= Dead Runners Society =

Online running club

The DRS flag includes a smiley emoticon, symbolizing computers, and a star, symbolizing the Lone Star State of Texas, where the group was founded in 1991

The Dead Runners Society (DRS) is a worldwide online running club. DRS is notable for its unusual role in the development of both the Internet and the sport of running. Founded by Chris Conn in 1991 as an electronic mailing list, DRS pre-dates widespread use of the World Wide Web. It is an early example of a virtual community formed around a non-professional topic. Many early DRS members were computer professionals, librarians, academics and researchers. Membership broadened with the growing use of email in the mid-1990s. Annual World Conferences have been held since 1993.

==Other DRS lists==

The original DRS group, known as "the big list," now has about 1,700 members. Over the years, more than 20 sublists have been formed. Some deads subscribe to one (or more) of the sublists but are not subscribed to the big list or have set NOMAIL option on the big list. Sublists have a geographic or thematic focus.
- An example of a geographic group is the SOBER Deads (Southern Ontario and Buffalo Expired Runners).
- An example of a thematic group is TRI-DRS. for dead runners who are interested in triathlons, duathlons, and other multi-sport events. It was founded by Loreen Kail.
- DRS-readers and DRS-mind are examples of thematic groups for discussions.

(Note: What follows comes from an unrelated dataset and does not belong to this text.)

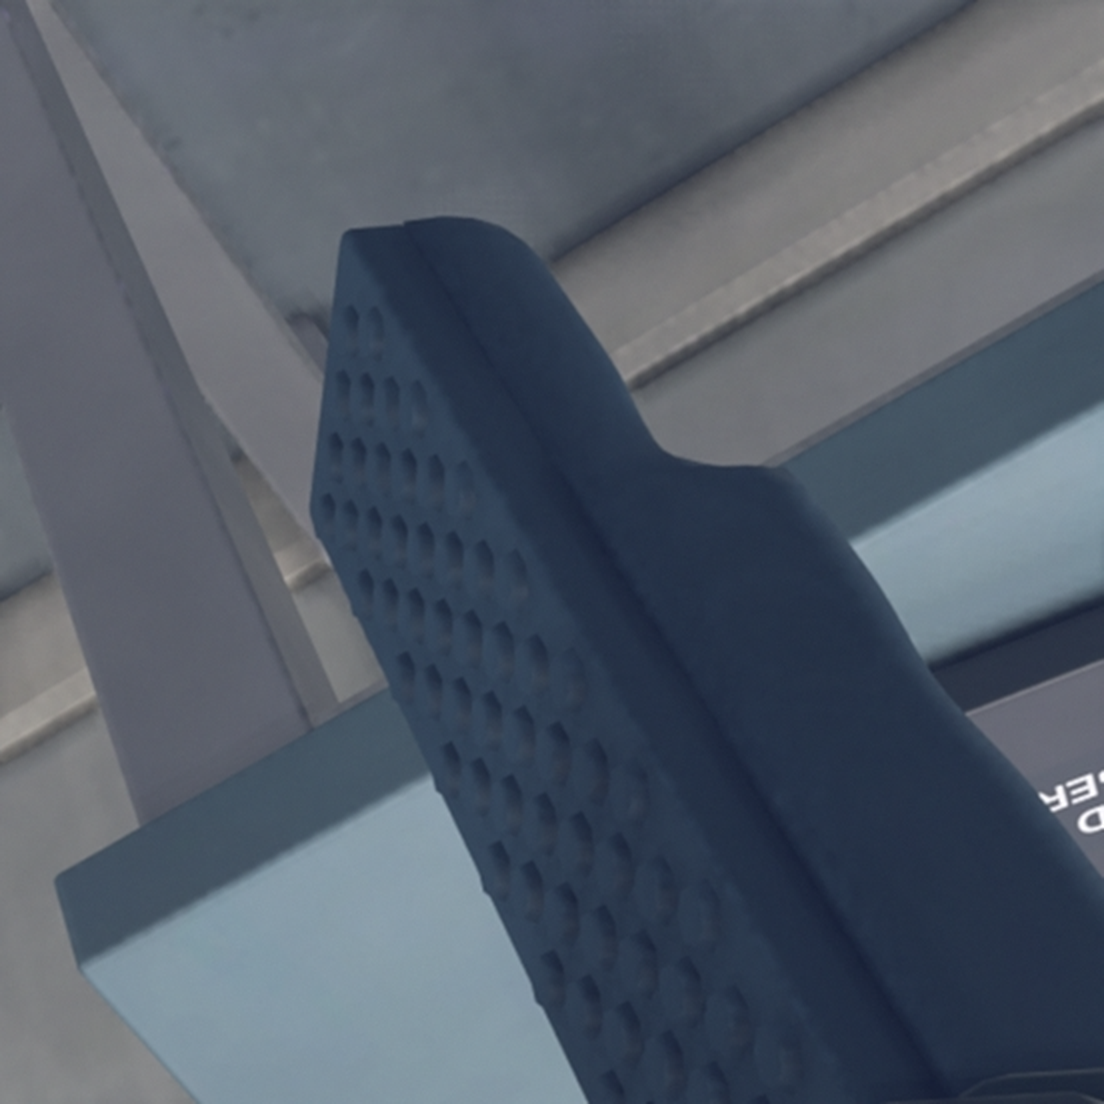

Three Dead Runners Society groups also operate on the Facebook social networking website.

==Members==
DRS members are known as "deads". Online discussion includes everything from meditation to marathon training—and even topics only marginally related to running. Deads also meet regularly at races. Deads range from beginning runners to elite athletes. One dead holds the world record for the one mile run for women age 70 and older. Other deads are coaches, race directors, writers and editors of running magazines, and developers of running-related software. Deads say the civilized level of discourse and strong sense of community sets DRS apart from other mailing lists.

===Terminology===
Over the years, the group has adopted, adapted, and coined various terms. Among them:

- eric: not eb.
- Clydesdale: a heavy runner.
- Encounter: a face-to-face meeting of Dead Runners.
- Filk: In DRS parlance, a running-related song in which new lyrics are written to an existing tune.
- Goomies: Post-run snacks and drinks, e.g. bagels, bananas, sports drinks, and water.
- Penguin: a slow runner (coined by John "the Penguin" Bingham).
- ORN: Obligatory Running Note. A brief note about a run appended to a message with no other running content.
- VRP: Virtual Running Partner. A dead who encourages another via private email.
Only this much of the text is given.